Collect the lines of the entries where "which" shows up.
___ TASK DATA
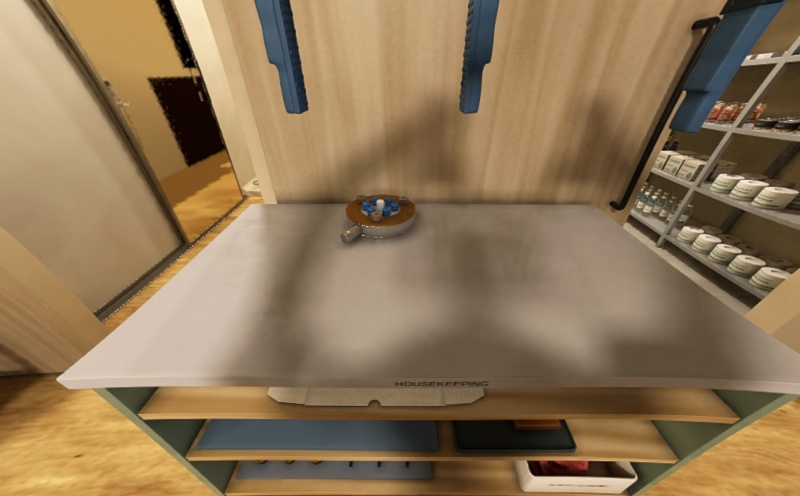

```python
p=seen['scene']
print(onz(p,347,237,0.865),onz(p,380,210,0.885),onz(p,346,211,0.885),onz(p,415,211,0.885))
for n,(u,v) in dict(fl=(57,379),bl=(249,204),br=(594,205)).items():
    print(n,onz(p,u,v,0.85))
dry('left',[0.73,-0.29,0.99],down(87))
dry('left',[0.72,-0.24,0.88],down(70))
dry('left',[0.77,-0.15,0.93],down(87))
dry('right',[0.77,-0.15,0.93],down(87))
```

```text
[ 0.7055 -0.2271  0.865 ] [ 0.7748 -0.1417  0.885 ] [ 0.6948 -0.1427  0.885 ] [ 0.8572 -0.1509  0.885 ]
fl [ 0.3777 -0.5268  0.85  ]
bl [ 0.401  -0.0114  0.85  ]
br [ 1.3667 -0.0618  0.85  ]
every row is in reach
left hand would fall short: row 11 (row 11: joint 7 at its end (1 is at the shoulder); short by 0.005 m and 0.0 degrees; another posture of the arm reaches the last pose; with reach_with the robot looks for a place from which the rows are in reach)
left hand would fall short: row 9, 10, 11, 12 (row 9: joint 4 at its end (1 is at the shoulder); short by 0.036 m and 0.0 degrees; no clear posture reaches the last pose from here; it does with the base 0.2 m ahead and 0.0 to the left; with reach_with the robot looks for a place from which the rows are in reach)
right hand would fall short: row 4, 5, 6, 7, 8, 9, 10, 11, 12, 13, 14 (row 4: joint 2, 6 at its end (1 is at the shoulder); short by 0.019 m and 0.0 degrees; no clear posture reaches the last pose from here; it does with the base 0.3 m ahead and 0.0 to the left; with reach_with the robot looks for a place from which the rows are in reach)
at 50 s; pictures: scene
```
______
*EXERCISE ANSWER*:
left hand would fall short: row 11 (row 11: joint 7 at its end (1 is at the shoulder); short by 0.005 m and 0.0 degrees; another posture of the arm reaches the last pose; with reach_with the robot looks for a place from which the rows are in reach)
left hand would fall short: row 9, 10, 11, 12 (row 9: joint 4 at its end (1 is at the shoulder); short by 0.036 m and 0.0 degrees; no clear posture reaches the last pose from here; it does with the base 0.2 m ahead and 0.0 to the left; with reach_with the robot looks for a place from which the rows are in reach)
right hand would fall short: row 4, 5, 6, 7, 8, 9, 10, 11, 12, 13, 14 (row 4: joint 2, 6 at its end (1 is at the shoulder); short by 0.019 m and 0.0 degrees; no clear posture reaches the last pose from here; it does with the base 0.3 m ahead and 0.0 to the left; with reach_with the robot looks for a place from which the rows are in reach)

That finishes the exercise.